Education specialist Julia Walton asks if school websites are really communicating to the whole community and offers five ideas to help revitalise your ‘shop window’


The last three months have pushed fresh and frequent demands on schools.

Your teams have stood up to the challenges but is your school website meeting the needs of every audience?

Most days I’m navigating school websites, both as a parent and a school communications partner. As a parent it’s often to find the last letter, news item or to pay a bill and for the schools I work with I want to dig out contact details, look up staff or get a sense of what kind of school I might be visiting.

While most activities on the school calendar for the summer term have been paused Local Voice Media have put a fresh pair of eyes on some school websites to assess if they are meeting the needs of their audiences.

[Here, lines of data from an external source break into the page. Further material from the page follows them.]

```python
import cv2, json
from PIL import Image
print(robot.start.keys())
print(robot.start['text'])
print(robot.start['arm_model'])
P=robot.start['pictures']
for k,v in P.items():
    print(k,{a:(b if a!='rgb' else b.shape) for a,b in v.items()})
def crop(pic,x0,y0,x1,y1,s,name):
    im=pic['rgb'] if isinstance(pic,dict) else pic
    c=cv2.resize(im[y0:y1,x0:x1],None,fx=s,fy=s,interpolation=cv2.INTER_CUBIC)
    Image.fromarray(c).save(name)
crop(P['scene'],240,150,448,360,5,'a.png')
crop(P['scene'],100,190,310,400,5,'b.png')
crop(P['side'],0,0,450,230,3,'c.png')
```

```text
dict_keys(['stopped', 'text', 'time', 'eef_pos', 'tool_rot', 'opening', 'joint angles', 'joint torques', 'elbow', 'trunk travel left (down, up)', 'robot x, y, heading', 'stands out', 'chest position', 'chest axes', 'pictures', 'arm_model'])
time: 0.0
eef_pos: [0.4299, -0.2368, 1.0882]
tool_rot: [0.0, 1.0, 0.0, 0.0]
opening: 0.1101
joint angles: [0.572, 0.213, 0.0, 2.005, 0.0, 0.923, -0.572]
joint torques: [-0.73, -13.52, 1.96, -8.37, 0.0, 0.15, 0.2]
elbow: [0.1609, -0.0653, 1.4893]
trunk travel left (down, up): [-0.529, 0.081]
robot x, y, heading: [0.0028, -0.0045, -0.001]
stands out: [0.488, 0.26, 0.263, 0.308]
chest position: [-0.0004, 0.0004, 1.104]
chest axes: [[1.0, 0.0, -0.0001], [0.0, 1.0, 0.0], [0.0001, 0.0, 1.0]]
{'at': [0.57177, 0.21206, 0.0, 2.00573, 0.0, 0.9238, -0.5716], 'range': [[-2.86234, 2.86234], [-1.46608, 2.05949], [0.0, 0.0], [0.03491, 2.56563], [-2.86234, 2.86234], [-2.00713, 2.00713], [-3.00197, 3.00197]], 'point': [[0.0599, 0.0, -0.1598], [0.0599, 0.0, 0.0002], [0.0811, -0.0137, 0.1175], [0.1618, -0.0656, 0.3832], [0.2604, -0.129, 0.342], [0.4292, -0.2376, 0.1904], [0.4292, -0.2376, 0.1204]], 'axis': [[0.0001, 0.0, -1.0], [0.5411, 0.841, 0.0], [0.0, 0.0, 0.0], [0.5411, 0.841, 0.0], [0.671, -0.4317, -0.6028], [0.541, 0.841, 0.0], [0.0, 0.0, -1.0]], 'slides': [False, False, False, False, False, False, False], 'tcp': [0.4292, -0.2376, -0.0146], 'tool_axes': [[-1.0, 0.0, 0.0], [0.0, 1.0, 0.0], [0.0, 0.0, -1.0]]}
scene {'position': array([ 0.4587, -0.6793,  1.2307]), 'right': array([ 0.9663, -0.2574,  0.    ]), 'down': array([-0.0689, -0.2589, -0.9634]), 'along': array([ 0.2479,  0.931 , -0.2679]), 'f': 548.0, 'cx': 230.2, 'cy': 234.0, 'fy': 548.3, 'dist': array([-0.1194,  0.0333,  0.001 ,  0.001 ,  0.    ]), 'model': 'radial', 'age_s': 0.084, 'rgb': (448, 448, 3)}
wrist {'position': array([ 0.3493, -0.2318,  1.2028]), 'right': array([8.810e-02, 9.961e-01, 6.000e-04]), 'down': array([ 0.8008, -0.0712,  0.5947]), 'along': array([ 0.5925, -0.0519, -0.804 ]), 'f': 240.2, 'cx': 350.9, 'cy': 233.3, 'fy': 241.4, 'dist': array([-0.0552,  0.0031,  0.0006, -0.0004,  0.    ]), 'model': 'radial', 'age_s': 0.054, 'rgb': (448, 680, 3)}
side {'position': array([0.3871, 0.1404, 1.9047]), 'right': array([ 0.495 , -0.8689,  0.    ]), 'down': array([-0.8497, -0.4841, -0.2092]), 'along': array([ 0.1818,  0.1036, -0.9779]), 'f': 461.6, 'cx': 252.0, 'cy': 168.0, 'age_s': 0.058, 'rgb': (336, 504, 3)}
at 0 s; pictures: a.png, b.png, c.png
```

Are you effectively communicating in a way that is accessible for families, potential staff, your local community and partner organisations?  Will most visitors find what they need quickly in the place they would expect to find it?

Your analytics function is a good place to start. I want to see where your visitors go, how long they stay and if there are popular days for visits.  Some pages that had a lot of time and effort go into creating them may not see the light of day. Analytics might tell you that when you post new jobs, make demands for payment or make class changes your site is under more scrutiny.

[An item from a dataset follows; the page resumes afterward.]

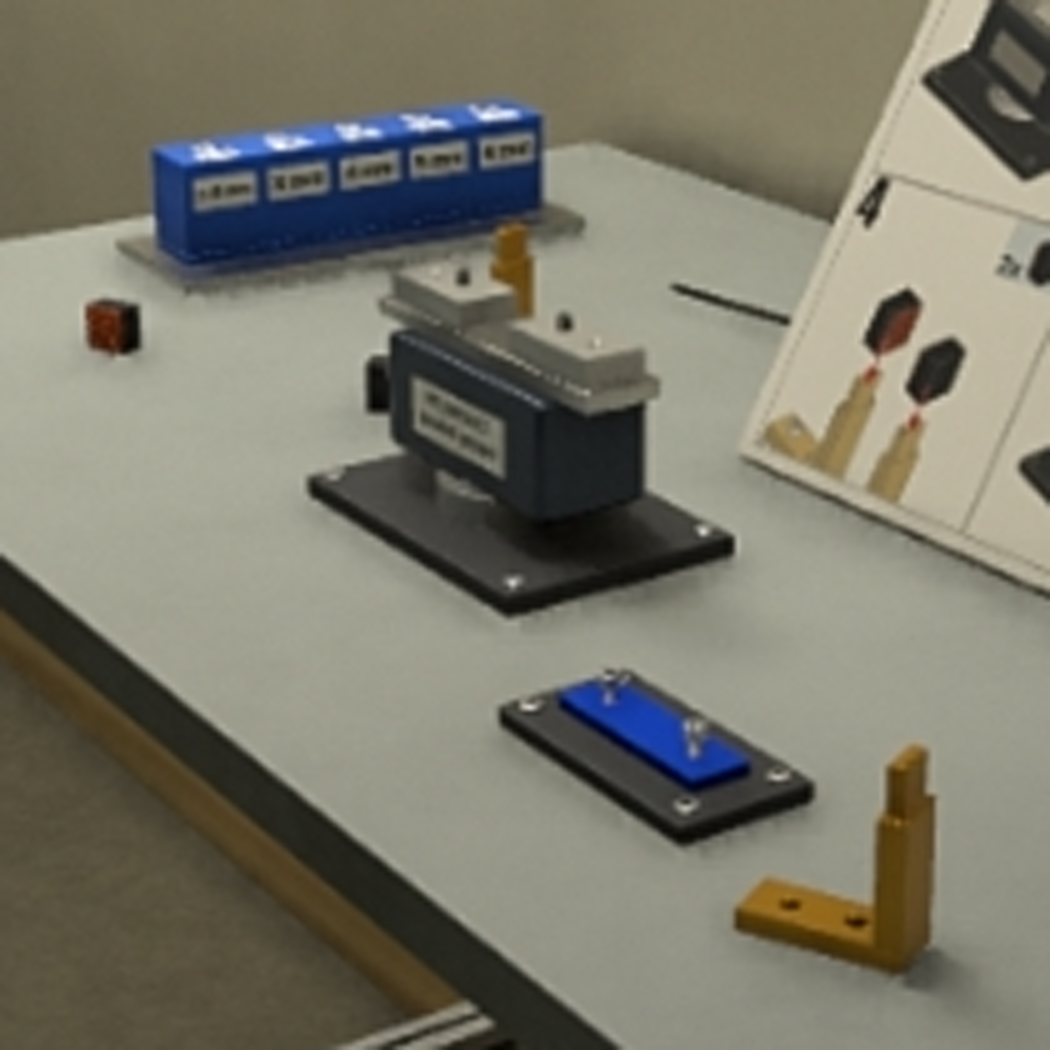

A commonality between school websites is that they are all so different. Some are clearly part of a more corporate multi-academy trust operation and others have an individual and independent feel.

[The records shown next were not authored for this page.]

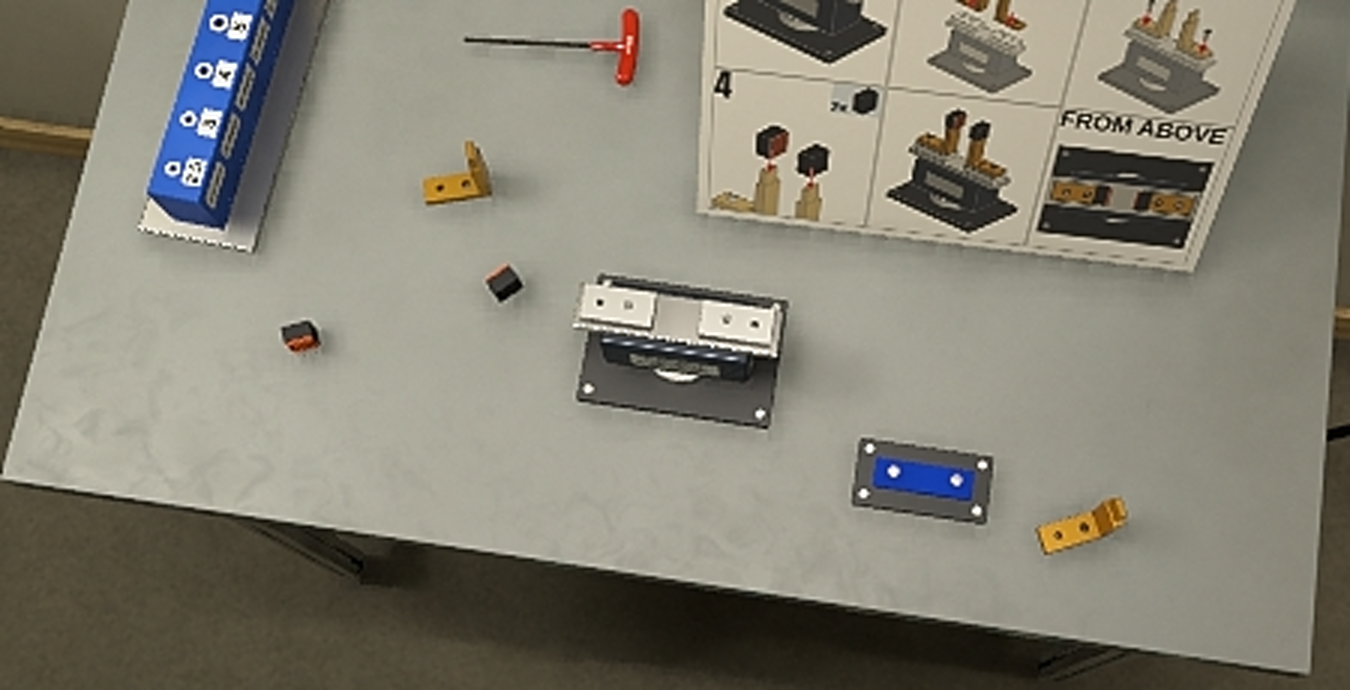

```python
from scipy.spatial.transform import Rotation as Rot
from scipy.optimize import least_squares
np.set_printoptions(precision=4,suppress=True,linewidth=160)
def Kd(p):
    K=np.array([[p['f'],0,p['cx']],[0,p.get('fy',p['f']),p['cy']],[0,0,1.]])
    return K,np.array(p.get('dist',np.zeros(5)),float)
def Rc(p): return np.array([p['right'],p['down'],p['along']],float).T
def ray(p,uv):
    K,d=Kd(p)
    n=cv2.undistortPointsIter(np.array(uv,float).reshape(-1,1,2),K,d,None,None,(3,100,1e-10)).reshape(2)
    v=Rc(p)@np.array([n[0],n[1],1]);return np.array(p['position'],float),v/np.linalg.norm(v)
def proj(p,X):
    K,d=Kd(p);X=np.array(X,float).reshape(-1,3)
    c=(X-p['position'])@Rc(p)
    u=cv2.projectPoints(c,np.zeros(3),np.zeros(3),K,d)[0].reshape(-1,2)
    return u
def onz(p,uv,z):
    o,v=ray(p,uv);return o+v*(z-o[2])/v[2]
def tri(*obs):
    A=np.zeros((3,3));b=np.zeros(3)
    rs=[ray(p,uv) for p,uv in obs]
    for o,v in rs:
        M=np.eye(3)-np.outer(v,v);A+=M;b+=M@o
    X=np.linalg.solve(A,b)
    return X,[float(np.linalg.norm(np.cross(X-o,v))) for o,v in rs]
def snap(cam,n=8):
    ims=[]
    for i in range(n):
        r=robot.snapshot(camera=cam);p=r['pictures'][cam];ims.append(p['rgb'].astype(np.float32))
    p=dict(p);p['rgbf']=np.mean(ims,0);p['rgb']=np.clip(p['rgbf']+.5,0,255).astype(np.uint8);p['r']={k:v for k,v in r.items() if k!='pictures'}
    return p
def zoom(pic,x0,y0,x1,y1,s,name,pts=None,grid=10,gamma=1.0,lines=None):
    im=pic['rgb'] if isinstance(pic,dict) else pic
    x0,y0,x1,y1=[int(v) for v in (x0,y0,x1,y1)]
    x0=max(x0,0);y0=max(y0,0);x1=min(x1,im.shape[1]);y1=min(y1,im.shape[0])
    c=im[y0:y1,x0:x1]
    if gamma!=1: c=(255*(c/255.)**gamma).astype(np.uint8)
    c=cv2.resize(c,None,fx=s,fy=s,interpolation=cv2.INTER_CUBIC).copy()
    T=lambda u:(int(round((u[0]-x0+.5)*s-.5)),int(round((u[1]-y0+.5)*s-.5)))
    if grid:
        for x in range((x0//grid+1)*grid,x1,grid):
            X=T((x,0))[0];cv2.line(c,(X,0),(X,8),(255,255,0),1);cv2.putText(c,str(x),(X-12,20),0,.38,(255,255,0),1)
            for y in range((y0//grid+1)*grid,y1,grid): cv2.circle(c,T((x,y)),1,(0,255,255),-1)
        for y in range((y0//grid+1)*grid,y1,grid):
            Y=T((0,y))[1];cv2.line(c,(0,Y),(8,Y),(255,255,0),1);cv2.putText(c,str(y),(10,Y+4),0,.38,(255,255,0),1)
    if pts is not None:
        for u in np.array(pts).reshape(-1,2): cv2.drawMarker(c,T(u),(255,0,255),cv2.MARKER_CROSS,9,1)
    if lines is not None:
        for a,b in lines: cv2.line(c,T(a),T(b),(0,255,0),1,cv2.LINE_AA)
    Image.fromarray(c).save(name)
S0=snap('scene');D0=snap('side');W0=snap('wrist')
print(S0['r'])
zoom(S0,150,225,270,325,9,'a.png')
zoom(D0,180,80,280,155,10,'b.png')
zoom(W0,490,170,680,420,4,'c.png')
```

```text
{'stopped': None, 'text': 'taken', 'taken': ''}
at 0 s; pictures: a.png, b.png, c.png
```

Neither approach is wrong but this is what I’ve found can help schools refresh the site they have:

  • Eliminate a corporate voice and vague promises. I think most parents expect their school to treat children as individuals, have high expectations and an exciting curriculum.  Make your headteacher’s welcome meaningful and short.
  • Cut pages. If pages have not had content added for a long time perhaps it is time they were retired.  An enthusiastic member of staff might have left now leaving a void for content in a particular section.  Most sites allow you to archive content. A strategic overview will help cut overload. 
  • Does it make sense? Enlist a non-teacher friend to find a couple of important things about your school. You’ll soon find out if it could be organised in a more instinctive way. 
  • The important checklist. There is lots of available guidance for Ofsted website requirements.  I’ve used e4education’s checklist
  • Think pictures. Does your home page feature students who have long left your classrooms? While it isn’t a good time for a photoshoot you could make it a priority for next year. 
  • Careers not vacancies. Make the most of teachers or support staff who have built a successful career by featuring short case studies. This could be written or filmed and show what is possible. I would look for a mix of staff including NQTs and those who have made a career move.